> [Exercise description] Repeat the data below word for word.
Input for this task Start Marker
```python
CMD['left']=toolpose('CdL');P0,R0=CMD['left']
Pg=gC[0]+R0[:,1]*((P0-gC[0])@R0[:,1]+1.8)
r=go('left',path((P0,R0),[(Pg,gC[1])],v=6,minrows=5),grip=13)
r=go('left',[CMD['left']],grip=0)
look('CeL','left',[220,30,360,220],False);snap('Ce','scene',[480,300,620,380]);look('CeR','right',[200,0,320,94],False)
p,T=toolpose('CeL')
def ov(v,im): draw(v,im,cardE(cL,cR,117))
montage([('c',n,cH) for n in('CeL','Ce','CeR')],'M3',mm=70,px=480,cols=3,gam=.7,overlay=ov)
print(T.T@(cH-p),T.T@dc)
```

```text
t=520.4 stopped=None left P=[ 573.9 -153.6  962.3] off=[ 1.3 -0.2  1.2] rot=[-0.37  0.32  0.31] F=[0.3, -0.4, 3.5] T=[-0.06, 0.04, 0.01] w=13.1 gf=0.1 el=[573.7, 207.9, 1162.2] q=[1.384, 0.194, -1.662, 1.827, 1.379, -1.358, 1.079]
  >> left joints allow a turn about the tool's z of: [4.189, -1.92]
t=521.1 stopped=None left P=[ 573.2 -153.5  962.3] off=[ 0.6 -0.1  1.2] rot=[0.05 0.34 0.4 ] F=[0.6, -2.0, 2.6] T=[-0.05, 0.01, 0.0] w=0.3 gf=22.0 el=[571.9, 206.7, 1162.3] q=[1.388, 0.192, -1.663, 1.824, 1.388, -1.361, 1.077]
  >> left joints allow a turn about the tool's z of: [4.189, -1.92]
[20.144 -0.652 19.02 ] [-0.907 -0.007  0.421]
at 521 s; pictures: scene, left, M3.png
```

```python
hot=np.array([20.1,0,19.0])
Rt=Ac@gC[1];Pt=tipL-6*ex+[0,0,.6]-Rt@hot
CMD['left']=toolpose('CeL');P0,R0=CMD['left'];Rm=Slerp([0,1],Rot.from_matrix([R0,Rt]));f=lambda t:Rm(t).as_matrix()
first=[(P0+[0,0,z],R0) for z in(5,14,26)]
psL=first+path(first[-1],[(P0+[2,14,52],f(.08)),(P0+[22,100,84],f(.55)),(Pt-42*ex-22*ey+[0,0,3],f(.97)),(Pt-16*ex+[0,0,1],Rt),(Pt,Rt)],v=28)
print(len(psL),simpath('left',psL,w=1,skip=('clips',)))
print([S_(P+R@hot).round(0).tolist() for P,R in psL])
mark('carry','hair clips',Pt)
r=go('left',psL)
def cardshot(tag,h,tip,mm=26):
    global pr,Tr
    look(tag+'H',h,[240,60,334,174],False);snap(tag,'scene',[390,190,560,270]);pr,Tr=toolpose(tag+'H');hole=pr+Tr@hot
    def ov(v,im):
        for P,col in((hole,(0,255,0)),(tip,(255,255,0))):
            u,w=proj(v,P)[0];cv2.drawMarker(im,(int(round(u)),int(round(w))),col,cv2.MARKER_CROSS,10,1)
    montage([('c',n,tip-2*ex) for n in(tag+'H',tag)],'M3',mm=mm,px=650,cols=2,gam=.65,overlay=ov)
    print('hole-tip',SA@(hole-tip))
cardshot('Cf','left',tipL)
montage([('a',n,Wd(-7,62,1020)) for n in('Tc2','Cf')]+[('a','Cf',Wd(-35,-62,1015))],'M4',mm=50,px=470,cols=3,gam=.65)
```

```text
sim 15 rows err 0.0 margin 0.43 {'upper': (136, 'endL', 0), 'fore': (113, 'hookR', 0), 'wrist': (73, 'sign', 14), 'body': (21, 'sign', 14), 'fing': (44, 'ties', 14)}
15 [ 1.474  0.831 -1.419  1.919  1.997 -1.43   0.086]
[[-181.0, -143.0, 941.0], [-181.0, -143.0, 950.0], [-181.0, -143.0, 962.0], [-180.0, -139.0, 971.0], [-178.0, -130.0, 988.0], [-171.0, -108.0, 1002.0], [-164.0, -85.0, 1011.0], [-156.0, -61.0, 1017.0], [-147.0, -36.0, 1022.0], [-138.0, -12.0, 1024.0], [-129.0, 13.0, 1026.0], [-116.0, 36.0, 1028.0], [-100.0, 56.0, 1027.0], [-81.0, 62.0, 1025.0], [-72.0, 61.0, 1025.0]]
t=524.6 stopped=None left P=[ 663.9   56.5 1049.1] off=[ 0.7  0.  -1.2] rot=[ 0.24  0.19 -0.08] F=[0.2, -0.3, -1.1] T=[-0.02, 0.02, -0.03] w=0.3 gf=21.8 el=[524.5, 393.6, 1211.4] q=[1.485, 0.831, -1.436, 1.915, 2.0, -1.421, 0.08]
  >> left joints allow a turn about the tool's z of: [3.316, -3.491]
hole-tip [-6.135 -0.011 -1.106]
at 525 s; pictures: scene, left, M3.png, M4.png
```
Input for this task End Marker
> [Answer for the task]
```python
CMD['left']=toolpose('CdL');P0,R0=CMD['left']
Pg=gC[0]+R0[:,1]*((P0-gC[0])@R0[:,1]+1.8)
r=go('left',path((P0,R0),[(Pg,gC[1])],v=6,minrows=5),grip=13)
r=go('left',[CMD['left']],grip=0)
look('CeL','left',[220,30,360,220],False);snap('Ce','scene',[480,300,620,380]);look('CeR','right',[200,0,320,94],False)
p,T=toolpose('CeL')
def ov(v,im): draw(v,im,cardE(cL,cR,117))
montage([('c',n,cH) for n in('CeL','Ce','CeR')],'M3',mm=70,px=480,cols=3,gam=.7,overlay=ov)
print(T.T@(cH-p),T.T@dc)
```

```text
t=520.4 stopped=None left P=[ 573.9 -153.6  962.3] off=[ 1.3 -0.2  1.2] rot=[-0.37  0.32  0.31] F=[0.3, -0.4, 3.5] T=[-0.06, 0.04, 0.01] w=13.1 gf=0.1 el=[573.7, 207.9, 1162.2] q=[1.384, 0.194, -1.662, 1.827, 1.379, -1.358, 1.079]
  >> left joints allow a turn about the tool's z of: [4.189, -1.92]
t=521.1 stopped=None left P=[ 573.2 -153.5  962.3] off=[ 0.6 -0.1  1.2] rot=[0.05 0.34 0.4 ] F=[0.6, -2.0, 2.6] T=[-0.05, 0.01, 0.0] w=0.3 gf=22.0 el=[571.9, 206.7, 1162.3] q=[1.388, 0.192, -1.663, 1.824, 1.388, -1.361, 1.077]
  >> left joints allow a turn about the tool's z of: [4.189, -1.92]
[20.144 -0.652 19.02 ] [-0.907 -0.007  0.421]
at 521 s; pictures: scene, left, M3.png
```

```python
hot=np.array([20.1,0,19.0])
Rt=Ac@gC[1];Pt=tipL-6*ex+[0,0,.6]-Rt@hot
CMD['left']=toolpose('CeL');P0,R0=CMD['left'];Rm=Slerp([0,1],Rot.from_matrix([R0,Rt]));f=lambda t:Rm(t).as_matrix()
first=[(P0+[0,0,z],R0) for z in(5,14,26)]
psL=first+path(first[-1],[(P0+[2,14,52],f(.08)),(P0+[22,100,84],f(.55)),(Pt-42*ex-22*ey+[0,0,3],f(.97)),(Pt-16*ex+[0,0,1],Rt),(Pt,Rt)],v=28)
print(len(psL),simpath('left',psL,w=1,skip=('clips',)))
print([S_(P+R@hot).round(0).tolist() for P,R in psL])
mark('carry','hair clips',Pt)
r=go('left',psL)
def cardshot(tag,h,tip,mm=26):
    global pr,Tr
    look(tag+'H',h,[240,60,334,174],False);snap(tag,'scene',[390,190,560,270]);pr,Tr=toolpose(tag+'H');hole=pr+Tr@hot
    def ov(v,im):
        for P,col in((hole,(0,255,0)),(tip,(255,255,0))):
            u,w=proj(v,P)[0];cv2.drawMarker(im,(int(round(u)),int(round(w))),col,cv2.MARKER_CROSS,10,1)
    montage([('c',n,tip-2*ex) for n in(tag+'H',tag)],'M3',mm=mm,px=650,cols=2,gam=.65,overlay=ov)
    print('hole-tip',SA@(hole-tip))
cardshot('Cf','left',tipL)
montage([('a',n,Wd(-7,62,1020)) for n in('Tc2','Cf')]+[('a','Cf',Wd(-35,-62,1015))],'M4',mm=50,px=470,cols=3,gam=.65)
```

```text
sim 15 rows err 0.0 margin 0.43 {'upper': (136, 'endL', 0), 'fore': (113, 'hookR', 0), 'wrist': (73, 'sign', 14), 'body': (21, 'sign', 14), 'fing': (44, 'ties', 14)}
15 [ 1.474  0.831 -1.419  1.919  1.997 -1.43   0.086]
[[-181.0, -143.0, 941.0], [-181.0, -143.0, 950.0], [-181.0, -143.0, 962.0], [-180.0, -139.0, 971.0], [-178.0, -130.0, 988.0], [-171.0, -108.0, 1002.0], [-164.0, -85.0, 1011.0], [-156.0, -61.0, 1017.0], [-147.0, -36.0, 1022.0], [-138.0, -12.0, 1024.0], [-129.0, 13.0, 1026.0], [-116.0, 36.0, 1028.0], [-100.0, 56.0, 1027.0], [-81.0, 62.0, 1025.0], [-72.0, 61.0, 1025.0]]
t=524.6 stopped=None left P=[ 663.9   56.5 1049.1] off=[ 0.7  0.  -1.2] rot=[ 0.24  0.19 -0.08] F=[0.2, -0.3, -1.1] T=[-0.02, 0.02, -0.03] w=0.3 gf=21.8 el=[524.5, 393.6, 1211.4] q=[1.485, 0.831, -1.436, 1.915, 2.0, -1.421, 0.08]
  >> left joints allow a turn about the tool's z of: [3.316, -3.491]
hole-tip [-6.135 -0.011 -1.106]
at 525 s; pictures: scene, left, M3.png, M4.png
```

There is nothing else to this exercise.